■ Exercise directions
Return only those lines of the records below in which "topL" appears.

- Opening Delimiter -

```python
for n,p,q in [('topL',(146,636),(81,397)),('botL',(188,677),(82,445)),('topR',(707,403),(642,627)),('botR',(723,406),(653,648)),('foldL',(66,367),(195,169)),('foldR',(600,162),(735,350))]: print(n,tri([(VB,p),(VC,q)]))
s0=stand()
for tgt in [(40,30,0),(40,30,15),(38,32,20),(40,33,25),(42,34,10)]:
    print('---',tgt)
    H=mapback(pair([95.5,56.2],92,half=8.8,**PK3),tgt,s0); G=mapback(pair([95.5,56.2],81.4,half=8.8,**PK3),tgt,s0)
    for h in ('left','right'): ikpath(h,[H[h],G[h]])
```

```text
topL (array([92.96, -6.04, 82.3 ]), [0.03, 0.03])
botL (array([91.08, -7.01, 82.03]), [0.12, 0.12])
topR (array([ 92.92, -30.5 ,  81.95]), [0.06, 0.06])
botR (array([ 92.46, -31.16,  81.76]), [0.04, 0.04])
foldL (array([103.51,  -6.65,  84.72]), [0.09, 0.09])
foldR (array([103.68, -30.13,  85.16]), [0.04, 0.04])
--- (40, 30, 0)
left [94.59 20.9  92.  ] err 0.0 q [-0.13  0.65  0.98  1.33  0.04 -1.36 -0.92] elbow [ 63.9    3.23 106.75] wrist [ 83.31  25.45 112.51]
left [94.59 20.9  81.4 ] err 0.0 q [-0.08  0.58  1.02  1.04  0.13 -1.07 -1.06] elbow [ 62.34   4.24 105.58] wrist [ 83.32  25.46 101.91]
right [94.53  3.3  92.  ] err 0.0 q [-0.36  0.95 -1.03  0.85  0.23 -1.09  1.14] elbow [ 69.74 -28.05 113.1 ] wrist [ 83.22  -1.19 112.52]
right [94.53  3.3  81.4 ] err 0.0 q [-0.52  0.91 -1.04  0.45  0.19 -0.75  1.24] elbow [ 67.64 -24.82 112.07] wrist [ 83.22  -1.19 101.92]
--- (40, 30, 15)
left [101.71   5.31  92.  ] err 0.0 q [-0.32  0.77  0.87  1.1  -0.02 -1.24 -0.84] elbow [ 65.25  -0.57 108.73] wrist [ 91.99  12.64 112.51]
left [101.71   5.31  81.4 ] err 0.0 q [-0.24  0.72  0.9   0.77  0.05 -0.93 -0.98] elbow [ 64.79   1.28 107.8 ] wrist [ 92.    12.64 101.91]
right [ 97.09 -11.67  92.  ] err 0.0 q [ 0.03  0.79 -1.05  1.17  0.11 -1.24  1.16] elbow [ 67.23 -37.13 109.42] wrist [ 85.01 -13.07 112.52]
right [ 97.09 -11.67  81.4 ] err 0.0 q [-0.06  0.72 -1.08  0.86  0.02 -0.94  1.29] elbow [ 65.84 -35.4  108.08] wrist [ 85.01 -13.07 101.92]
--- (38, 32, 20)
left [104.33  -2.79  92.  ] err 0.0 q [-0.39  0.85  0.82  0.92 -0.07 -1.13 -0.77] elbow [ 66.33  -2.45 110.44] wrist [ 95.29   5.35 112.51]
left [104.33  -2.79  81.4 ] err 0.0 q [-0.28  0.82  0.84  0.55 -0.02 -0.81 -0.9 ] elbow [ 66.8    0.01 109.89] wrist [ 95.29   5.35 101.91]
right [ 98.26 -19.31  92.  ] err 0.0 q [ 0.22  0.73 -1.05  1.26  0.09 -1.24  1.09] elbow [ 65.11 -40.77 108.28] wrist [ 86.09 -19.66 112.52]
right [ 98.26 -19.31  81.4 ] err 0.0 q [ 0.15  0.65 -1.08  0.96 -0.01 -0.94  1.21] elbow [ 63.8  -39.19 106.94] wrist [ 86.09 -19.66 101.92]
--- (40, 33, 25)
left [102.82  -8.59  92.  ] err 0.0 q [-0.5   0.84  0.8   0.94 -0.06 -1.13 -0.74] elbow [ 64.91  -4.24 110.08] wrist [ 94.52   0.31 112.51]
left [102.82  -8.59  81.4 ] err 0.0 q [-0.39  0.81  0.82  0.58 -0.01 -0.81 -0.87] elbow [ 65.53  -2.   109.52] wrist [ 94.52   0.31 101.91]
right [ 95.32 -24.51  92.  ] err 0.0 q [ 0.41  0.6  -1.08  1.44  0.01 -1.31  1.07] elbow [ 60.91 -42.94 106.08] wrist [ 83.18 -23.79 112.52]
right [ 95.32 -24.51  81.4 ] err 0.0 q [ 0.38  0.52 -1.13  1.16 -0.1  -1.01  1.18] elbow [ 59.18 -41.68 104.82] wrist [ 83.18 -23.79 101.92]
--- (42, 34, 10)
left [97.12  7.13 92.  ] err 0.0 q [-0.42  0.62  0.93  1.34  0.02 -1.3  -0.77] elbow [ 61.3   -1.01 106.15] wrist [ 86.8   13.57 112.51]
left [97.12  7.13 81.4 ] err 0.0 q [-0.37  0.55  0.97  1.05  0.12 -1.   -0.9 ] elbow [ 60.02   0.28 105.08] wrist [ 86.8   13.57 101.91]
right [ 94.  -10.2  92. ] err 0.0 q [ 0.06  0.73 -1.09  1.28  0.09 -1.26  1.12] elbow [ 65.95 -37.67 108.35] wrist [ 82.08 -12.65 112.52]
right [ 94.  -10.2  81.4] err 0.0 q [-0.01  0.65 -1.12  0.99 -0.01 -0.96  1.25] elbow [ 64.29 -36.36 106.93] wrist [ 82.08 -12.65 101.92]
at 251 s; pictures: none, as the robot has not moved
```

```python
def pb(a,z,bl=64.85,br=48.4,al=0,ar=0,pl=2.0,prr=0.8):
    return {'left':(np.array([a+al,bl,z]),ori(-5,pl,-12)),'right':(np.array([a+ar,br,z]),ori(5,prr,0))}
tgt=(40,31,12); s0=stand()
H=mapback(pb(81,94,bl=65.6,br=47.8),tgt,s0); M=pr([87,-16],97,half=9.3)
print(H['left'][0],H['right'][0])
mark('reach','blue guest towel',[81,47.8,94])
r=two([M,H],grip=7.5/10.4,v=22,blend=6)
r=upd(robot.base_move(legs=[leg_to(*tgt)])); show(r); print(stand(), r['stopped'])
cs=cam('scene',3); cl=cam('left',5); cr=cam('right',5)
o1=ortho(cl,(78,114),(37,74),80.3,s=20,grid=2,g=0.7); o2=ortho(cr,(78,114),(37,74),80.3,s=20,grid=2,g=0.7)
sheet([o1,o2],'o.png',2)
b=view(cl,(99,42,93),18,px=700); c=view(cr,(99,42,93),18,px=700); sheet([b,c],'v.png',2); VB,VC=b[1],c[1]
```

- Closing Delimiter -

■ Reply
for n,p,q in [('topL',(146,636),(81,397)),('botL',(188,677),(82,445)),('topR',(707,403),(642,627)),('botR',(723,406),(653,648)),('foldL',(66,367),(195,169)),('foldR',(600,162),(735,350))]: print(n,tri([(VB,p),(VC,q)]))
topL (array([92.96, -6.04, 82.3 ]), [0.03, 0.03])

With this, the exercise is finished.